What the exit means #
On 2 March 2026, Alicorp Inversiones S.A. closed the purchase of 60% of Inka Crops and its sister supplier Procesadora Tropical for USD 72.2 million. The residual 40% remains with the Abusada Sumar family under a put/call structure that Alicorp has recognized at S/172 million on its Q1 2026 balance sheet — implying a total enterprise value of approximately USD 120 million for a company Abusada built from a family corn-trading tradition.
Alicorp’s CEO Gonzalo Uribe described Inka Crops as “una empresa con marcas sólidas, una cadena agrícola integrada y un posicionamiento relevante en mercados internacionales.” That framing — brands, supply chain, international positioning — describes exactly the three investments Abusada made before he needed to make them: the octógono reformulation, the 2,000-family sourcing model, the 25-country export footprint.

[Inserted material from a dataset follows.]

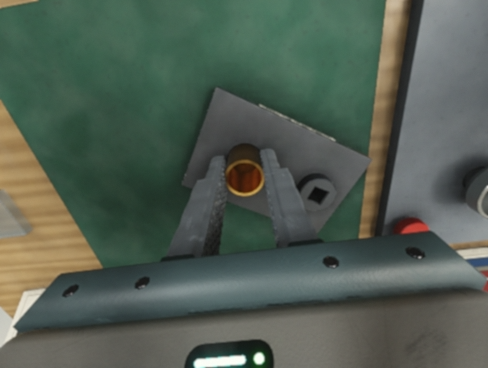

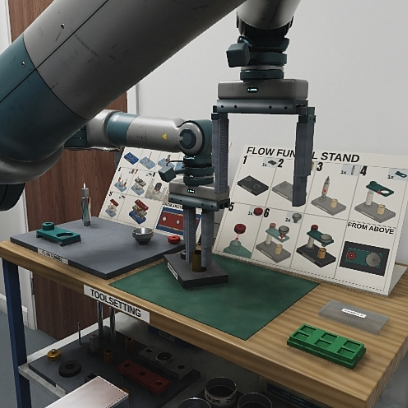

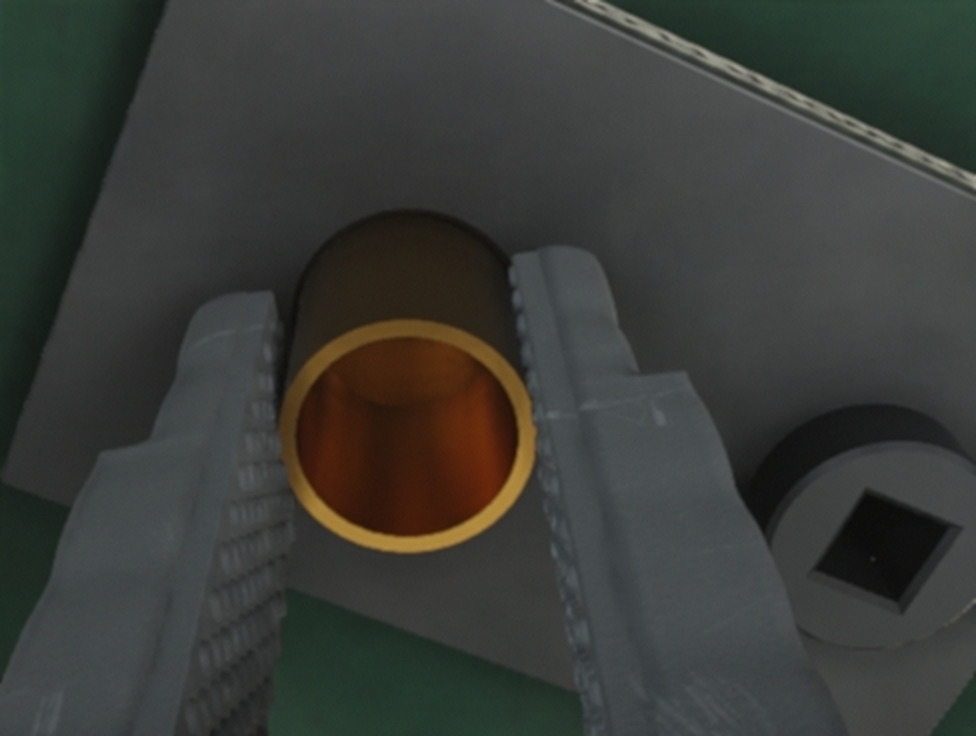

The Abusada Sumar family did not sell all of Inka Crops. The retained 40% stake is not a consolation — it is a structural bet that Alicorp’s distribution infrastructure will accelerate what the family built. Whether that bet pays out will take years to confirm. What is already confirmed is the arc: fifty years of Sumar family corn, thirty years of Abusada’s patient category building, and an exit that valued the patience rather than despite it.

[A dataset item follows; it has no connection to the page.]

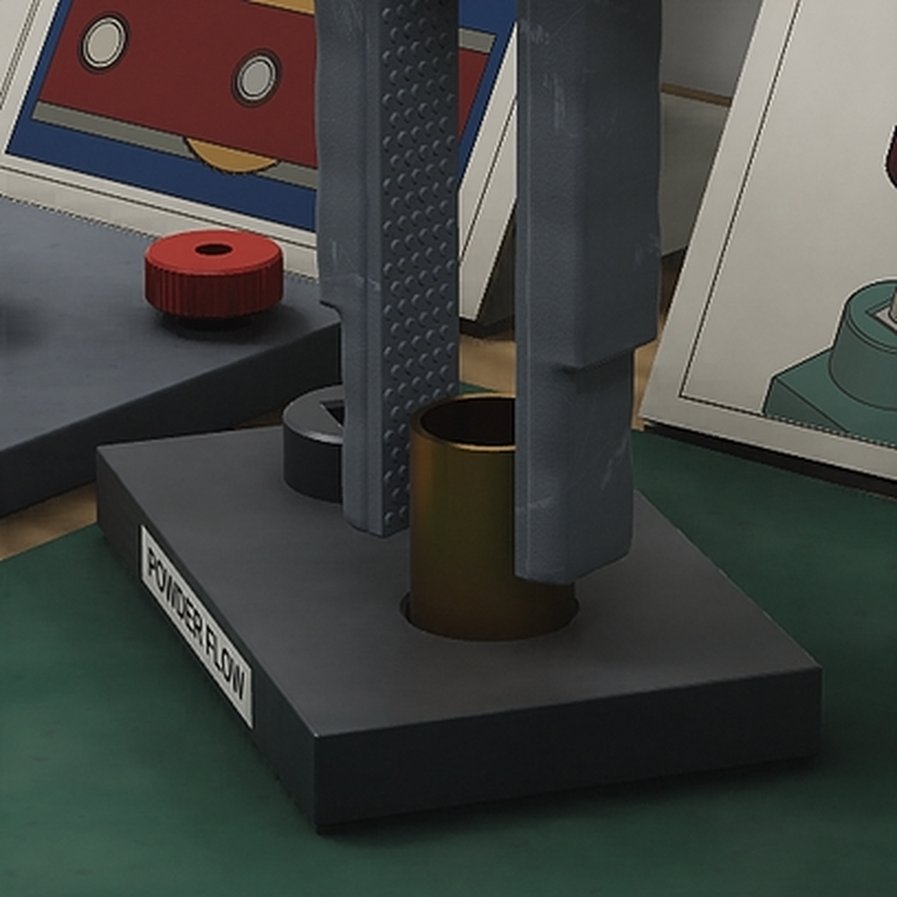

For investors watching the Andean food category, the Inka Crops transaction poses a specific question: what made this company worth USD 120 million rather than USD 40 million, the approximate revenue level at which the deal was struck? The answer is not scale — at 13,000 tonnes per year, Inka Crops is a mid-sized operation. It is not the product — cancha and chifles are low-barrier categories with numerous competitors. The premium was paid for the combination of a defensible regulatory position, an auditable sourcing network stretching across three ecological zones, and a proven founder-led crisis response that demonstrated the brand’s durability under pressure. Abusada built each of those three things slowly, over years, when faster alternatives were available. The exit premium is the return on that patience.
There is a version of this story that ends with the sale. Abusada takes the USD 72.2 million, his family steps back from operations, and thirty years of category building becomes a line item on Alicorp’s acquisition ledger. That version is not the one Abusada chose. The retained 40% stake and the structured put option are a deliberate extension of the same bet he made in 1995 — that patient, quality-grounded investment in Andean ingredients compounds over time in ways that are not immediately legible to short-horizon buyers. He is extending the wager into its next phase, with Alicorp’s distribution infrastructure as the new variable.
El consumidor está haciendo suya la marca. The consumer is making the brand their own. Abusada said that in 2024, in the middle of the crisis, when it was not yet obvious the brand would survive. He turned out to be right.